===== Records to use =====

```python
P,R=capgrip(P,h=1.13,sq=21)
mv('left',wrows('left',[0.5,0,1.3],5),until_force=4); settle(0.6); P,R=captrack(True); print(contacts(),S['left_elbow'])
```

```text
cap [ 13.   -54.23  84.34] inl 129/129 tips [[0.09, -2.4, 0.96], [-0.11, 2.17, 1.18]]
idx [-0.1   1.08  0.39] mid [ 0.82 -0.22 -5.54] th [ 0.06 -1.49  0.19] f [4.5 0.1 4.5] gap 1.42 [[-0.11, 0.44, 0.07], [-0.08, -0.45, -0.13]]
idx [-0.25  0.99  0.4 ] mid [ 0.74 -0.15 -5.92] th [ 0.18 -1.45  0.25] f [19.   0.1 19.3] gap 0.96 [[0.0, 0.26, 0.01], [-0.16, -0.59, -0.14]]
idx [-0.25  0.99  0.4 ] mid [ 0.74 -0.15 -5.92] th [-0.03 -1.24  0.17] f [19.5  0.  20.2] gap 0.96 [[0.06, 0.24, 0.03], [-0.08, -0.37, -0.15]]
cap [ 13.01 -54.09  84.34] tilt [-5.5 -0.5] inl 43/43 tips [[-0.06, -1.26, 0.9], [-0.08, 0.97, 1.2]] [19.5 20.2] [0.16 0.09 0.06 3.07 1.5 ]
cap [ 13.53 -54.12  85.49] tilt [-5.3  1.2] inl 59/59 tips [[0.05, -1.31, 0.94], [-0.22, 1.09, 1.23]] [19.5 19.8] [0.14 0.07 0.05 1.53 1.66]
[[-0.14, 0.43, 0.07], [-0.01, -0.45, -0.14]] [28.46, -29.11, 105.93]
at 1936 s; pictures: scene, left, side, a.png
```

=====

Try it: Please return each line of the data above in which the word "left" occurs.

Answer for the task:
mv('left',wrows('left',[0.5,0,1.3],5),until_force=4); settle(0.6); P,R=captrack(True); print(contacts(),S['left_elbow'])
at 1936 s; pictures: scene, left, side, a.png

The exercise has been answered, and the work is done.